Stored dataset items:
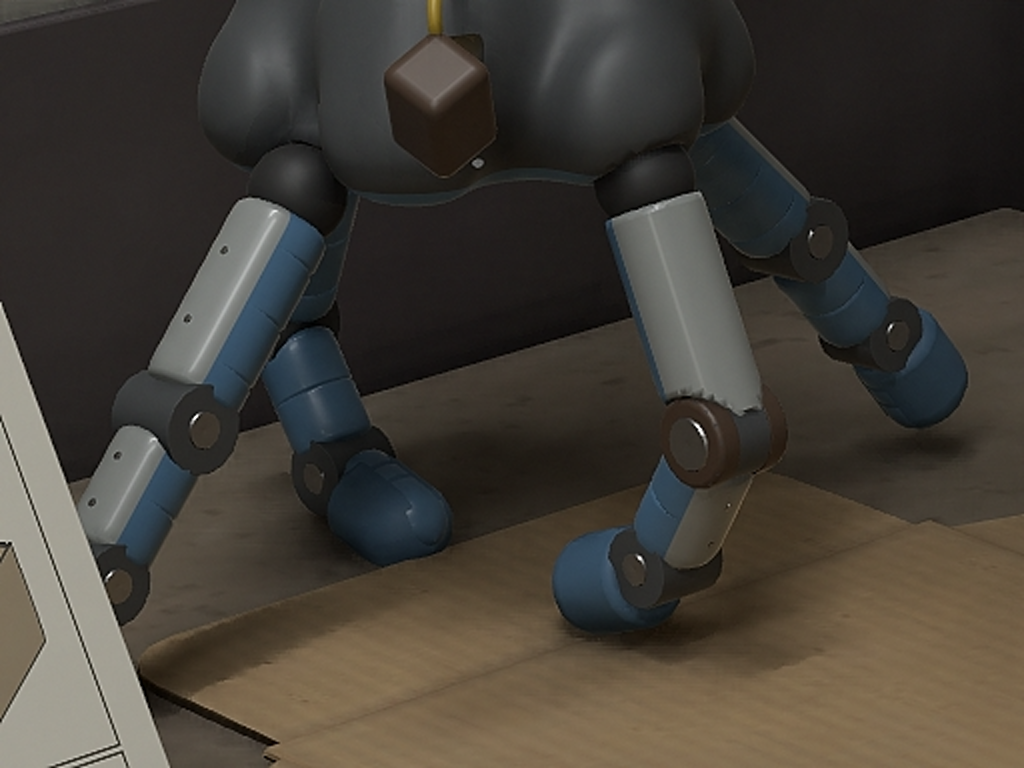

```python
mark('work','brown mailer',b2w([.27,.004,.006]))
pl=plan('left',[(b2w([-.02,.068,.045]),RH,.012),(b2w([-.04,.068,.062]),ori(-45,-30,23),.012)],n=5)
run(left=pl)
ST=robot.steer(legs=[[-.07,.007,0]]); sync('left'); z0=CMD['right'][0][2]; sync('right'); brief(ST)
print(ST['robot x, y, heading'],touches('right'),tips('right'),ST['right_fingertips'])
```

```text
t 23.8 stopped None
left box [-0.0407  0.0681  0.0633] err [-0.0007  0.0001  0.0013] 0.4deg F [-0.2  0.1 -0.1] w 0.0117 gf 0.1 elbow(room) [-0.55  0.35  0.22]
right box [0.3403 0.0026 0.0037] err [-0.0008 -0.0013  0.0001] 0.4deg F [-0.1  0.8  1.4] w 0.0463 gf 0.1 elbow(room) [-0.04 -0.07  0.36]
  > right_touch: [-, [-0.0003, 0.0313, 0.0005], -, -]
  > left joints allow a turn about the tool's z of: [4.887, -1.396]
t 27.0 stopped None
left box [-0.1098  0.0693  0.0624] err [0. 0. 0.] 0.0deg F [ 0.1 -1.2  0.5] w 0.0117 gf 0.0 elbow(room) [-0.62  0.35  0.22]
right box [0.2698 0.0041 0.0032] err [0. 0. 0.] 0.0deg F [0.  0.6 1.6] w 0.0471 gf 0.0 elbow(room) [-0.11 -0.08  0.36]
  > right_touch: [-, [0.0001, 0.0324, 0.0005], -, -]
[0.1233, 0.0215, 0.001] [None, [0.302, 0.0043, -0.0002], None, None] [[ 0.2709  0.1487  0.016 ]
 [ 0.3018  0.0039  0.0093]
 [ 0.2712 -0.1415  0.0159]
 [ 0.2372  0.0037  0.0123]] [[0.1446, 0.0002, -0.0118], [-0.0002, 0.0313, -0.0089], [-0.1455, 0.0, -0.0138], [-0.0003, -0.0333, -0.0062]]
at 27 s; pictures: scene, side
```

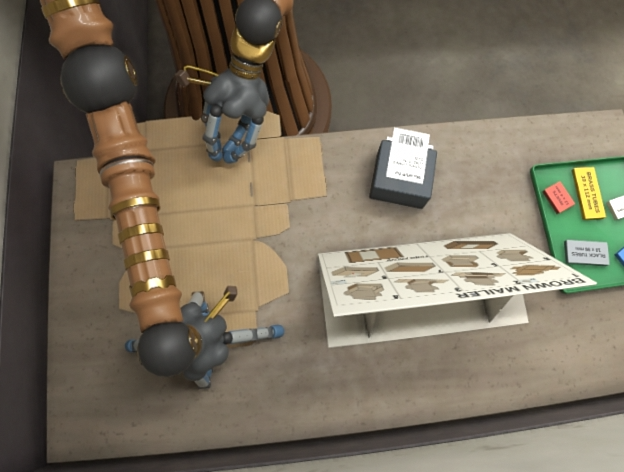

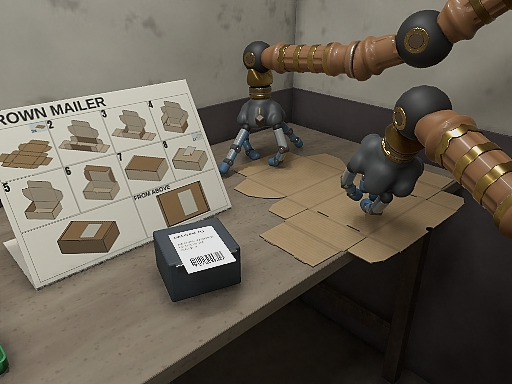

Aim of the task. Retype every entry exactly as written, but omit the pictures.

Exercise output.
```python
mark('work','brown mailer',b2w([.27,.004,.006]))
pl=plan('left',[(b2w([-.02,.068,.045]),RH,.012),(b2w([-.04,.068,.062]),ori(-45,-30,23),.012)],n=5)
run(left=pl)
ST=robot.steer(legs=[[-.07,.007,0]]); sync('left'); z0=CMD['right'][0][2]; sync('right'); brief(ST)
print(ST['robot x, y, heading'],touches('right'),tips('right'),ST['right_fingertips'])
```

```text
t 23.8 stopped None
left box [-0.0407  0.0681  0.0633] err [-0.0007  0.0001  0.0013] 0.4deg F [-0.2  0.1 -0.1] w 0.0117 gf 0.1 elbow(room) [-0.55  0.35  0.22]
right box [0.3403 0.0026 0.0037] err [-0.0008 -0.0013  0.0001] 0.4deg F [-0.1  0.8  1.4] w 0.0463 gf 0.1 elbow(room) [-0.04 -0.07  0.36]
  > right_touch: [-, [-0.0003, 0.0313, 0.0005], -, -]
  > left joints allow a turn about the tool's z of: [4.887, -1.396]
t 27.0 stopped None
left box [-0.1098  0.0693  0.0624] err [0. 0. 0.] 0.0deg F [ 0.1 -1.2  0.5] w 0.0117 gf 0.0 elbow(room) [-0.62  0.35  0.22]
right box [0.2698 0.0041 0.0032] err [0. 0. 0.] 0.0deg F [0.  0.6 1.6] w 0.0471 gf 0.0 elbow(room) [-0.11 -0.08  0.36]
  > right_touch: [-, [0.0001, 0.0324, 0.0005], -, -]
[0.1233, 0.0215, 0.001] [None, [0.302, 0.0043, -0.0002], None, None] [[ 0.2709  0.1487  0.016 ]
 [ 0.3018  0.0039  0.0093]
 [ 0.2712 -0.1415  0.0159]
 [ 0.2372  0.0037  0.0123]] [[0.1446, 0.0002, -0.0118], [-0.0002, 0.0313, -0.0089], [-0.1455, 0.0, -0.0138], [-0.0003, -0.0333, -0.0062]]
at 27 s; pictures: scene, side
```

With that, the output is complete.